IMAGE: The supernova known as 2014C took place eight years ago—but scientists are still watching and learning from its aftermath. The very faintly visible explosion is shown circled in red. CREDIT: Sloan Digital Sky Survey

Lately, I’ve been seeing a new rash of photos showing how folks have aged as the hashtag #firstheadshot gains steam. These images give a chance to see just how brightly folks shone when they were young.
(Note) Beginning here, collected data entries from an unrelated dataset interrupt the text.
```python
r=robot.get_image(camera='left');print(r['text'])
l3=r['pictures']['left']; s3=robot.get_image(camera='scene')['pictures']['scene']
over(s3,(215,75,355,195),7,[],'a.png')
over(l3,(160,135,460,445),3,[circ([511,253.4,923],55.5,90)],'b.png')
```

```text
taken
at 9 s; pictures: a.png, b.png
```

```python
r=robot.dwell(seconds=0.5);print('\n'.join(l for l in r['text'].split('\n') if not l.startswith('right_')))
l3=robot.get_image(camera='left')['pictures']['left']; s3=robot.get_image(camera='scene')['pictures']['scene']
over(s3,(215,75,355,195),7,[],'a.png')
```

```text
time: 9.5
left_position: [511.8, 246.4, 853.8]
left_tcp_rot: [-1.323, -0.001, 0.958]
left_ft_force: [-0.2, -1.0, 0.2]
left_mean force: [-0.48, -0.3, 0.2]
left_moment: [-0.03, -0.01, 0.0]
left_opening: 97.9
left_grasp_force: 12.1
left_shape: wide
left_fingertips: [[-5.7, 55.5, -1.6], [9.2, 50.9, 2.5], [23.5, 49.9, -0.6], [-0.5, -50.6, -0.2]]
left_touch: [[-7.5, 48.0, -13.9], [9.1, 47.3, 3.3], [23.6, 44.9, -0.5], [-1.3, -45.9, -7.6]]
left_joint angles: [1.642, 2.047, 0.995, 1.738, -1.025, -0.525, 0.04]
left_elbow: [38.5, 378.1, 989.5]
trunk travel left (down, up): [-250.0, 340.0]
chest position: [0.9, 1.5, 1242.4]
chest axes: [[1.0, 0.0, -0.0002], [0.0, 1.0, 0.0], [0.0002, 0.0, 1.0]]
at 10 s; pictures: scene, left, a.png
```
They help train machine learning algorithms to better identify people – you knew you were donating training data, didn’t you? – and these images give us a chance to better understand how aging in different environments can really have an impact.

In the latest issue of The Astrophysical Journal, the supernova remnant 2014 C gets in on the game, and in a new paper led by Benjamin Thomas, researchers show us how this one grand system has changed over the years.

Back in 2014, a bright splot was spotted near the central region of the galaxy NGC 7331. Over the first 500 days after the initial explosion, the system was watched in every wavelength of light. This wasn’t just a regular massive star going boom one day; this was a massive star in a binary system that had its outer layers of hydrogen torn away by its companion until one day its core was out of fuel and its outer layers were a glimmer of their past glory. On that day, the star exploded.

The explosion was initially classified as a type Ia supernova – the type of supernova that occurs when a white dwarf star sucks too much material off a companion and gets so massive that it is unstable. This misidentification had the who-stole-mass-from-whom completely backward, and it was only 127 days after the explosion that the chemistry of the blast revealed its weird, true origin.

Astronomers are bomb investigators. We just work with really big thermonuclear bombs.

Over time, things only got weirder. The system emitted more X-rays, while the optical light stayed constant. Over more time and with more telescopes, it was found that X-ray light and the cooler light of infrared and radio emission all increased and then decreased. This bizarre phenomenon isn’t natural to a supernova but can be created as its light and energy blast surrounding material and echoes in interesting ways.

In this paper, the research team proposes that the star system had shed material earlier in its evolution and left behind a ring of material, like my shedding dogs might leave behind a ring of fur. As the explosion expanded, the shockwave hit this material, and the energy produced the glow we see in optical light while the radio emission came from parts of the shockwave that avoided the inner ring of material and interacted with material farther out.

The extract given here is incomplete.